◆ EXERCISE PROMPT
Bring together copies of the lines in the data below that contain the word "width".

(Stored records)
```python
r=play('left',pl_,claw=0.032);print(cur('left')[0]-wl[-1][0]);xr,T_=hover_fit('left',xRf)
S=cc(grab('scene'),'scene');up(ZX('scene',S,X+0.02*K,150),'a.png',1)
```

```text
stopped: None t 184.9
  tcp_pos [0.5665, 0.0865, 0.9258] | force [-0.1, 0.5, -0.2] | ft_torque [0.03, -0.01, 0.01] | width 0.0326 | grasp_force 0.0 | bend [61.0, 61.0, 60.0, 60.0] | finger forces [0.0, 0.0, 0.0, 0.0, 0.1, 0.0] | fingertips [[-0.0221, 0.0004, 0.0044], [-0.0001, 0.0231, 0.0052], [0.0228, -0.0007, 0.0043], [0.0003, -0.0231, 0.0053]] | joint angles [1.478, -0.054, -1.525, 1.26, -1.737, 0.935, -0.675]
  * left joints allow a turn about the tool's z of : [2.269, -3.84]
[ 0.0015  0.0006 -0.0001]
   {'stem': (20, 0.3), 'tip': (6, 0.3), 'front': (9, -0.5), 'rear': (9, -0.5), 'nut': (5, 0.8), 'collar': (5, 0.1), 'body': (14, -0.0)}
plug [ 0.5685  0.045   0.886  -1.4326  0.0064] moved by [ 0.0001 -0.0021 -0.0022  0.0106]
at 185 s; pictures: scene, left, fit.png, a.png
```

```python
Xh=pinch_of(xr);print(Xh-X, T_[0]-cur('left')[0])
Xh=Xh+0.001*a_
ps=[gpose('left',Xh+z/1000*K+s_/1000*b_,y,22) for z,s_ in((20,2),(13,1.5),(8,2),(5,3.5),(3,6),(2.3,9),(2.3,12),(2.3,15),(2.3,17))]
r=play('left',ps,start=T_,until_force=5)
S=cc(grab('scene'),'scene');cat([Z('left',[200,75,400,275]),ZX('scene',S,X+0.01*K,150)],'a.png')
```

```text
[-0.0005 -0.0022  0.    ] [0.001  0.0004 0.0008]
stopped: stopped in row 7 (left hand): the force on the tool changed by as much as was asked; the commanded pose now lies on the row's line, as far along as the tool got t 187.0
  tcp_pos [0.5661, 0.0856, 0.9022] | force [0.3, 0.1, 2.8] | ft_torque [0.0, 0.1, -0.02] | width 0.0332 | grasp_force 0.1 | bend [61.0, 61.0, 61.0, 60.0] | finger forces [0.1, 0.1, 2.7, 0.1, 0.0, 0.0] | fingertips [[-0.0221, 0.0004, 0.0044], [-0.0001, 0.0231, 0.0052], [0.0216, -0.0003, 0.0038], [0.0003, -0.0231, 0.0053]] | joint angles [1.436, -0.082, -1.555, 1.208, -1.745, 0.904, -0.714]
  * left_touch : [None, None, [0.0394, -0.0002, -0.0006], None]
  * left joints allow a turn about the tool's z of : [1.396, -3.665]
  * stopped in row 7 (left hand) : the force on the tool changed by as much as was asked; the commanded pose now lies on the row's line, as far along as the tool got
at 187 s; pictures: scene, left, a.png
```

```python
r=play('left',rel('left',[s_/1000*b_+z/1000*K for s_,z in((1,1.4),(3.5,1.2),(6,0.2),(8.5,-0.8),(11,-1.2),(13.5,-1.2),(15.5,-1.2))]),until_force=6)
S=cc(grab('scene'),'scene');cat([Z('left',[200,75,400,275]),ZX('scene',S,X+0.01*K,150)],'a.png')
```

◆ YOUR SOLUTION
  tcp_pos [0.5665, 0.0865, 0.9258] | force [-0.1, 0.5, -0.2] | ft_torque [0.03, -0.01, 0.01] | width 0.0326 | grasp_force 0.0 | bend [61.0, 61.0, 60.0, 60.0] | finger forces [0.0, 0.0, 0.0, 0.0, 0.1, 0.0] | fingertips [[-0.0221, 0.0004, 0.0044], [-0.0001, 0.0231, 0.0052], [0.0228, -0.0007, 0.0043], [0.0003, -0.0231, 0.0053]] | joint angles [1.478, -0.054, -1.525, 1.26, -1.737, 0.935, -0.675]
  tcp_pos [0.5661, 0.0856, 0.9022] | force [0.3, 0.1, 2.8] | ft_torque [0.0, 0.1, -0.02] | width 0.0332 | grasp_force 0.1 | bend [61.0, 61.0, 61.0, 60.0] | finger forces [0.1, 0.1, 2.7, 0.1, 0.0, 0.0] | fingertips [[-0.0221, 0.0004, 0.0044], [-0.0001, 0.0231, 0.0052], [0.0216, -0.0003, 0.0038], [0.0003, -0.0231, 0.0053]] | joint angles [1.436, -0.082, -1.555, 1.208, -1.745, 0.904, -0.714]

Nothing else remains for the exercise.